As noted above, common turbocharger systems are driven by exhaust gasses from the engine. In order to maximize the efficiency of such systems, it is important to maintain the exhaust gasses at the highest temperatures possible. The higher the temperature of the exhaust gasses, the greater the expansion energy extracted by the turbocharger system, and the greater the compression of the intake air by the compressor section. Thus, it is important to reduce the amount of heat loss from the exhaust gasses during flow of the exhaust gasses from the combustion chamber to the turbine section of the turbocharger system.
U.S. Pat. No. 5,414,993 to Kon addresses the problem of heat loss of exhaust gasses traveling from the combustion chamber of the engine to the turbocharger system. The engine system of Kon includes exhaust port liners located within the cylinder head of the engine for insulating the exhaust gases from the cylinder head. Thus, the amount of heat transferred from the exhaust gasses to the cylinder head is reduced. As noted above, this results in improved energy extraction by the turbocharger, which results in higher compression of the intake air. U.S. Pat. No. 5,414,993, however does not address the need to insulate the lower temperature intake air from the higher temperature engine body while the intake air travels through the intake manifold, cylinder head, and cylinder body.
The present invention provides an engine system that avoids some or all of the aforesaid shortcomings in the prior art.
In accordance with one aspect of the invention, an engine includes a cylinder block having a at least one cylinder bore, a cylinder head connected to the cylinder block and an intake manifold connected to the cylinder head. An intake port is formed in the cylinder head upstream of the at least one cylinder bore, the intake port providing a passageway between the intake manifold and the at least one cylinder bore. The engine further including an intake port sleeve located at least partially within the intake port.

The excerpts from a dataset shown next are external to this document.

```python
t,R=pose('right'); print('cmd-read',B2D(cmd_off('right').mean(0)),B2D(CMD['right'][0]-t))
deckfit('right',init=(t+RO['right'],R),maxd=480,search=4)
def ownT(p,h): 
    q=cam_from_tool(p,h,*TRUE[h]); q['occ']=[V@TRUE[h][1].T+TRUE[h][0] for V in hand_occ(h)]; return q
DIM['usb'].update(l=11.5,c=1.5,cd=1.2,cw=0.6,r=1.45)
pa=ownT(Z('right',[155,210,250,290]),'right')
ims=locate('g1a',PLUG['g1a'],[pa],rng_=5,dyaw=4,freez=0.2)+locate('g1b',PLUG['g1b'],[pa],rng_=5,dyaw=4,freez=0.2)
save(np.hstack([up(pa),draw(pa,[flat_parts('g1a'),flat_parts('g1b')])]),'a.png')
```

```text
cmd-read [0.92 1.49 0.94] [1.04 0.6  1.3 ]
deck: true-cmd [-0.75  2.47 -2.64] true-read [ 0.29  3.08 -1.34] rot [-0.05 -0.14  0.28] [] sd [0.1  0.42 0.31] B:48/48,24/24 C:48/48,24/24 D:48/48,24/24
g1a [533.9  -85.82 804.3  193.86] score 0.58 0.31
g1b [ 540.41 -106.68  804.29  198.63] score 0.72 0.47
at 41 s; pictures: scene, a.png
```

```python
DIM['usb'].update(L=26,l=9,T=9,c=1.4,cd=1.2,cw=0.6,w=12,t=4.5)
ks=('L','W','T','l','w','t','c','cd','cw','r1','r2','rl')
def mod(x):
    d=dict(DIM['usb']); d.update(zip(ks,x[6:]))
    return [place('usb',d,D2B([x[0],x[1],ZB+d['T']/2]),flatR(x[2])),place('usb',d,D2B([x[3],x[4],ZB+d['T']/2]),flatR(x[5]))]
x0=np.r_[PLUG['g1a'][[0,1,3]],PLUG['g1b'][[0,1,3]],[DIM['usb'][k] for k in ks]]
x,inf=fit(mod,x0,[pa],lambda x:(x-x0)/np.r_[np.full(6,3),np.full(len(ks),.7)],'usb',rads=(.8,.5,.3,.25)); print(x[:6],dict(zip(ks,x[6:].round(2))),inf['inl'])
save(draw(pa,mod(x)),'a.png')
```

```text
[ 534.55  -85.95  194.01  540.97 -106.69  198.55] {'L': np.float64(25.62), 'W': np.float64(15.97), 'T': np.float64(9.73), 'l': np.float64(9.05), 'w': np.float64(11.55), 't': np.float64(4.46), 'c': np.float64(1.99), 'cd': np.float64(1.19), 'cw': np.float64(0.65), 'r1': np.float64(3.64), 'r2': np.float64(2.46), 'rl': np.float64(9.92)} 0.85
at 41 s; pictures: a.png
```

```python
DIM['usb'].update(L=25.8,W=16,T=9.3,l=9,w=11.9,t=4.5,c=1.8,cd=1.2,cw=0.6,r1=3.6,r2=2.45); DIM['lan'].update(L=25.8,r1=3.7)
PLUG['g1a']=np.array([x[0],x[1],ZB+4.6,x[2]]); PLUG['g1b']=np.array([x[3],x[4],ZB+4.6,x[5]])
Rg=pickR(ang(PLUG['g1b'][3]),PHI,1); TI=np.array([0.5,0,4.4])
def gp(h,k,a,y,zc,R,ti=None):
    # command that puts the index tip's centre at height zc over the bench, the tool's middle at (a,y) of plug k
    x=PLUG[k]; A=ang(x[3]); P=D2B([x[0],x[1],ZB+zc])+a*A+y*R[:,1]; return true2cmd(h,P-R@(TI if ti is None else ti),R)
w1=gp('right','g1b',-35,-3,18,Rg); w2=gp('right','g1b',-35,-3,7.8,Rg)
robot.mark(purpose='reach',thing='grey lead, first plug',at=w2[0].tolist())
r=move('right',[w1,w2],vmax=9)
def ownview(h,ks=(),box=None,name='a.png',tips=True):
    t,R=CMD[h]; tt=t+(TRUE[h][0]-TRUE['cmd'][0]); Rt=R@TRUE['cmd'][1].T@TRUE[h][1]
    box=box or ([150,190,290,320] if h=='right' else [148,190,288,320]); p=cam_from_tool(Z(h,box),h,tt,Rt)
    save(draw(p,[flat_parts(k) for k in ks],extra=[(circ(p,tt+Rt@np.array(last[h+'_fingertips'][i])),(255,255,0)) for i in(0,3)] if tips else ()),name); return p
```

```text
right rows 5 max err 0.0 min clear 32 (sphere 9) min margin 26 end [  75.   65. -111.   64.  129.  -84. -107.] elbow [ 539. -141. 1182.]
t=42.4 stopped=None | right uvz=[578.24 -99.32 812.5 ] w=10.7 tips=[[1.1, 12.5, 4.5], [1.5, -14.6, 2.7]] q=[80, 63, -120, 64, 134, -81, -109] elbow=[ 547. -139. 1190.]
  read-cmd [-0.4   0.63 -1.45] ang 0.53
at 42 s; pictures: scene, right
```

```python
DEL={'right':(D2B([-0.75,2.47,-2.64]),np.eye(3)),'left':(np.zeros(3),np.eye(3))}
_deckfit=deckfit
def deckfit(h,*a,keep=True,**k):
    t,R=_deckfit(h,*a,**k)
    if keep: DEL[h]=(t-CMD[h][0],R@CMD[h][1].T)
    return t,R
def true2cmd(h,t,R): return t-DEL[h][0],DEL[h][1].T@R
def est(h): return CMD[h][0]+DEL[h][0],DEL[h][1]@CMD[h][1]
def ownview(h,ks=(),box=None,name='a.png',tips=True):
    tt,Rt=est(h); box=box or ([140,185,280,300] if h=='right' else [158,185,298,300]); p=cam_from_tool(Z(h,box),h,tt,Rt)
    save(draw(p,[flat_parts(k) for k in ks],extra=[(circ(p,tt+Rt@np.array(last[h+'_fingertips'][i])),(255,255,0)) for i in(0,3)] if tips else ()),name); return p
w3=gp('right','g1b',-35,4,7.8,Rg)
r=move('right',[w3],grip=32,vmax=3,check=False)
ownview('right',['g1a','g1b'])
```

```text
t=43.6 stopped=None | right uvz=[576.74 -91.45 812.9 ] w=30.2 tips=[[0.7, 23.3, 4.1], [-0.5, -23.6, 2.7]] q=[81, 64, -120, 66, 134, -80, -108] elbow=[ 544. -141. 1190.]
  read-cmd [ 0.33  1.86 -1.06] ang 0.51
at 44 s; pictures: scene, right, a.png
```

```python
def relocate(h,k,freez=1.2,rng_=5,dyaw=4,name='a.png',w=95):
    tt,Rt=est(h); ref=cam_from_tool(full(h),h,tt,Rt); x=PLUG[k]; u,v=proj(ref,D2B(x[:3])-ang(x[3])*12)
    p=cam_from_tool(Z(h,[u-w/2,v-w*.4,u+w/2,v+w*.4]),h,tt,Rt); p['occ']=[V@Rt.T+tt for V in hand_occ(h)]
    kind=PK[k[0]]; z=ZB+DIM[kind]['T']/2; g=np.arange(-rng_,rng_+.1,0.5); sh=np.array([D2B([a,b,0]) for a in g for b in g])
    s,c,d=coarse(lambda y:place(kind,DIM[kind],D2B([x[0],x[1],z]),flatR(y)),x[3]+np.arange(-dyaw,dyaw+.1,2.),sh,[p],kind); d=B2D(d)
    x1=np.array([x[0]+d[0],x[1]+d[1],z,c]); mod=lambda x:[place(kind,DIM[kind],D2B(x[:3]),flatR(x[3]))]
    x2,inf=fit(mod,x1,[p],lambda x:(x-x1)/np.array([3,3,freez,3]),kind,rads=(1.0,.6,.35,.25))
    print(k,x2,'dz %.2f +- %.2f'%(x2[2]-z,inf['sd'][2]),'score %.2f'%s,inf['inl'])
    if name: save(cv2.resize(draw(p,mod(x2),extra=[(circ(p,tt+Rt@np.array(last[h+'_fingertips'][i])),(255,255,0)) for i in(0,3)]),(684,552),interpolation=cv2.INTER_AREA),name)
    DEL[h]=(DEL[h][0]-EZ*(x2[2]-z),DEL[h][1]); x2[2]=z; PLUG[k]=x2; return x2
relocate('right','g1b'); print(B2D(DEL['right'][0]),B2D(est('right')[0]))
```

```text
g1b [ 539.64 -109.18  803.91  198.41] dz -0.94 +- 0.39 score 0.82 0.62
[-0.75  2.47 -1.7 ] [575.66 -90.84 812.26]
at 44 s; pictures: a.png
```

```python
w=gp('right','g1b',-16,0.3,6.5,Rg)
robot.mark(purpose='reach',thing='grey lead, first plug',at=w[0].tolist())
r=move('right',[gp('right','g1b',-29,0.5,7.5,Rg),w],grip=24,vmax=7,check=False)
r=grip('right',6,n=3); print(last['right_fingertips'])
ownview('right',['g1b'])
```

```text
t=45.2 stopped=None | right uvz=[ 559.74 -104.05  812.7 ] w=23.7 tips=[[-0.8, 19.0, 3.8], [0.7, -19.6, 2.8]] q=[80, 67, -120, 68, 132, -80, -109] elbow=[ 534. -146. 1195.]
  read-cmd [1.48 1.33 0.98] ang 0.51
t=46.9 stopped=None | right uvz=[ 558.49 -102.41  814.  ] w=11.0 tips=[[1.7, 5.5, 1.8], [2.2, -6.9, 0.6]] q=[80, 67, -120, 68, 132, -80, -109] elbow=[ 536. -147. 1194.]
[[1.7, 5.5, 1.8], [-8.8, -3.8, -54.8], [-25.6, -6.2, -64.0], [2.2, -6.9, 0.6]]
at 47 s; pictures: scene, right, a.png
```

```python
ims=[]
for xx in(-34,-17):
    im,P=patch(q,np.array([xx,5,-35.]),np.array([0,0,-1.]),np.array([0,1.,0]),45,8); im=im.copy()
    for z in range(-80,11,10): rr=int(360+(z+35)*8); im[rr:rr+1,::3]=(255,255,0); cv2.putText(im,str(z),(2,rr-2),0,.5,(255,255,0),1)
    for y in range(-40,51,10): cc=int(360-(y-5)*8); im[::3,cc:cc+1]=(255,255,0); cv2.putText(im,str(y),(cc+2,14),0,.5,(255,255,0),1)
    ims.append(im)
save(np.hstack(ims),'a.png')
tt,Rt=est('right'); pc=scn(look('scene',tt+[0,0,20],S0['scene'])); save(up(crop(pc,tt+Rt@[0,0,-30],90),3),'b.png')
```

According to another aspect of the present invention, a method for providing intake air flow to a combustion chamber of an engine including compressing the intake air, cooling the compressed intake air in a fluid cooler, and insulating the cooled intake air from the engine during flow through an intake port of the engine to the combustion chamber.
According to yet another aspect of the present invention, an engine system includes a compressor receiving intake air of the engine system, a fluid cooler located downstream of the compressor and configured to receive compressed intake air, and an engine. The engine includes a cylinder block having a at least one cylinder bore, a cylinder head connected to the cylinder block, an intake manifold connected to the cylinder head. At least one intake port is formed in the cylinder head, the intake port providing a passageway between the intake manifold and the at least one cylinder bore. The engine further includes an intake port sleeve, located at least partially within a said intake port.
Additional advantages of the invention will be set forth in part in the description which follows, and in part will be obvious from the description, or may be learned by practice of the invention. The advantages of the invention will be realized and attained by means of the elements and combinations particularly pointed out in the appended claims.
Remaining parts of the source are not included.